Schüler im ersten Schuljahr verweigert sich

  • Ich hoffe, ihr könnt mir helfen...


    Im ersten Schuljahr stehe ich kurz vor einem UB in Deutsch. Ein Jung verweigert bei der Klassenlehrerin häufiger die Mitarbeit, sobald er keine Lust mehr hat. Heute war das auch wieder der Fall - nur dieses Mal hat er es bei mir gemacht. Zum ersten Mal.
    Wie geht man damit am besten um? Ich hab ihn heute versucht, durch ein persönliches Gespräch zur Weiterarbeit zu ermutigen, mit vielen weihevollen Worten. Es passierte nichts. Daraufhin habe ich versucht, sein Verhalten zu ignorieren, um es nicht zu verstärken. (Damit er nicht denkt: "Wenn ich keine Lust mehr habe, kriege ich Aufmerksamkeit.")


    Habt ihr Tipps für mich, wie man das Problem besser angehen kann, vor allem im Hinblick auf den UB?


    muckele

  • Wäre es vielleicht möglich, den Schüler für die Zeit des UB anderweitig zu beschäftigen? Z.B. die längst fällige Nachschreibearbeit, das Gespräch mit der Beratungslehrerin oder der Klassenlehrerin, ...?


    Falls du einen Ref oder Assistenten hast, könntet ihr die Klasse für die Zeit des UB teilen (team teaching) und der schwierige Schüler sitzt halt zufällig im anderen Teil??

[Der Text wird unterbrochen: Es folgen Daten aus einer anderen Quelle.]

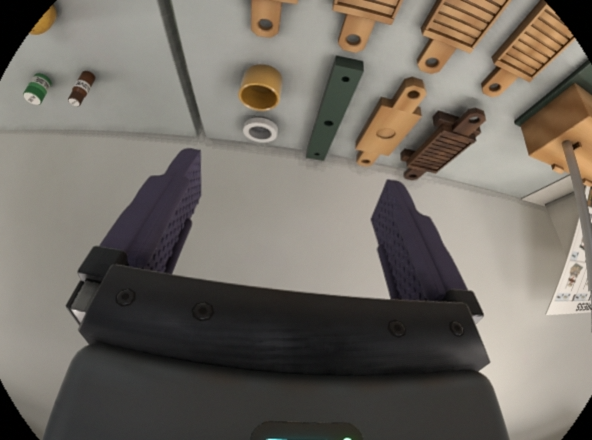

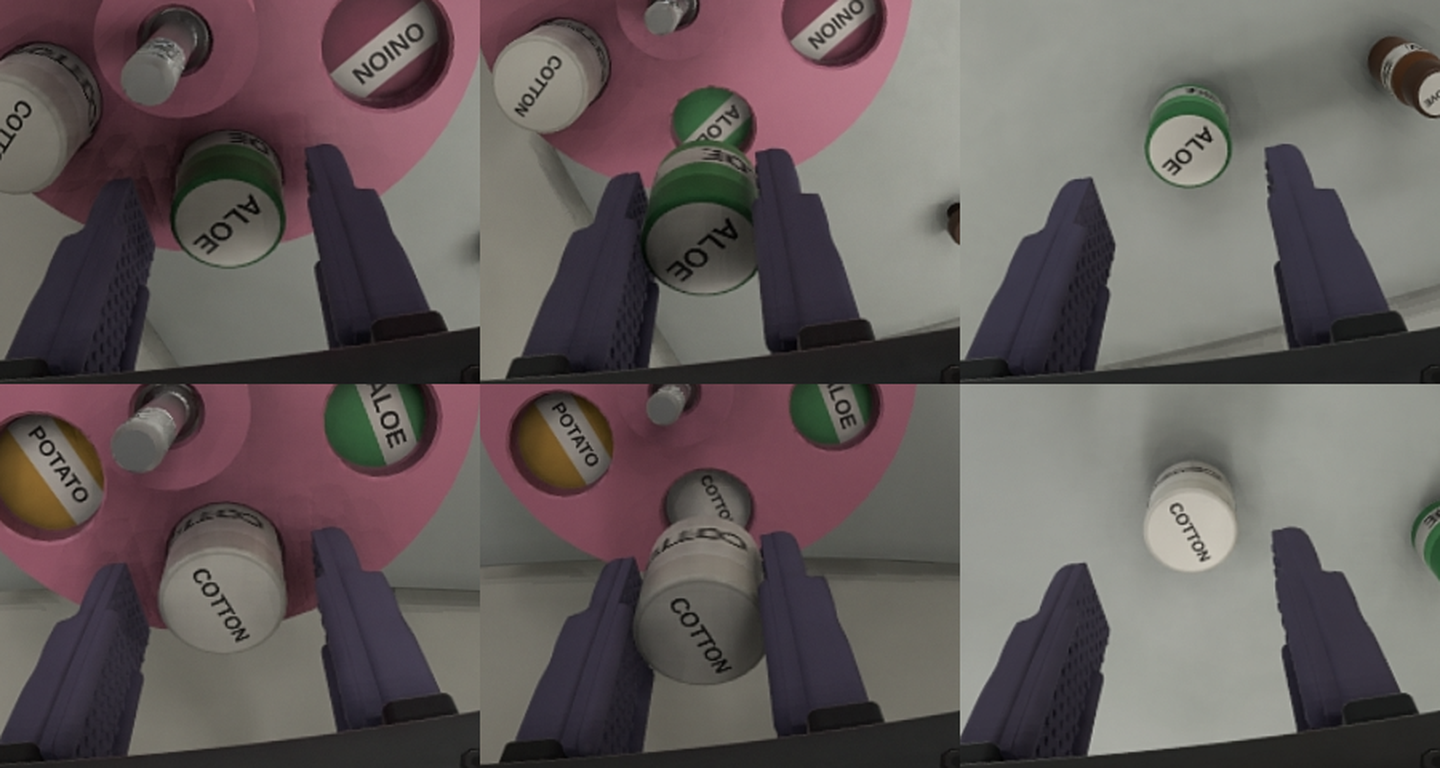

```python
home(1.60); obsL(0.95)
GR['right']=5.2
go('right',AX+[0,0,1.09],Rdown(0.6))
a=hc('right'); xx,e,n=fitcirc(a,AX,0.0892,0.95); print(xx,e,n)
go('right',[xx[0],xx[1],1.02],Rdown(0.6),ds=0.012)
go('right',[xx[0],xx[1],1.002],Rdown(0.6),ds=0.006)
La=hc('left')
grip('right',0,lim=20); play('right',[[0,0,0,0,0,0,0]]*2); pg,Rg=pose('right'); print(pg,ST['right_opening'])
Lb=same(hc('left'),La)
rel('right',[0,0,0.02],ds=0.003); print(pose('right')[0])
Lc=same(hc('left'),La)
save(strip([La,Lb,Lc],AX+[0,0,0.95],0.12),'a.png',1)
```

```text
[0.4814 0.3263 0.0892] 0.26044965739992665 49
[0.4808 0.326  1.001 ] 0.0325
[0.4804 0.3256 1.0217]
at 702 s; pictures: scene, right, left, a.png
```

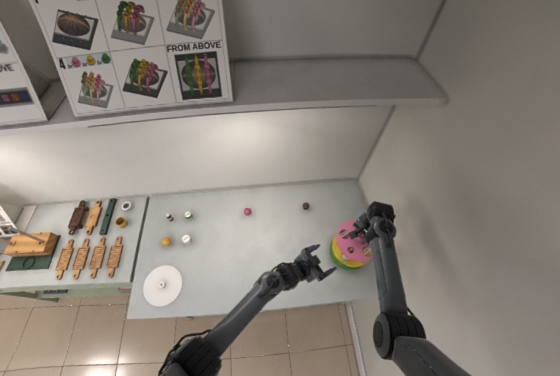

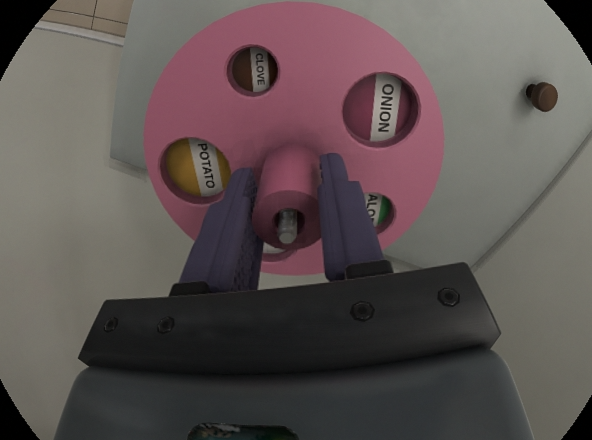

    Hat bei mir im Referendariat immer ganz gut geklappt.


    Sonst bin ich natürlich auch dafür, dass man mit dem Schüler das Problem bespricht und aufarbeitet. Auf die Schnelle geht das aber selten, deshalb ist die "Isolationsmethode" in dieser Situation vllt die beste Lösung.


    Gruß


    k.


    PS: Ganz gemein: Setze ihn so schnell als möglich in einer Partnerarbeit neben einen schniefenden, kranken Schüler. Die Inkubationszeit für Erkältungskrankheiten beläuft sich auf etwa 4-6 Tage... :D


    Schniefende Grüße aus dem Krankenbett,


    klöni

  • Oder die ehrliche (realistische) Variante:
    Im Entwurf auf das Kind und sein übliches Verhalten eingehen, das zu erwartende Verhalten beschreiben, den Umgang damit andeuten, aber auch schreiben, dass eine Mitarbeit häufig nicht möglich ist.
    So ist die Realität und dies sollte den Fachleitern bekannt sein.
    Hängt natürlich ein bisschen vom Fachleiter und der Unterstützung in der Schule ab.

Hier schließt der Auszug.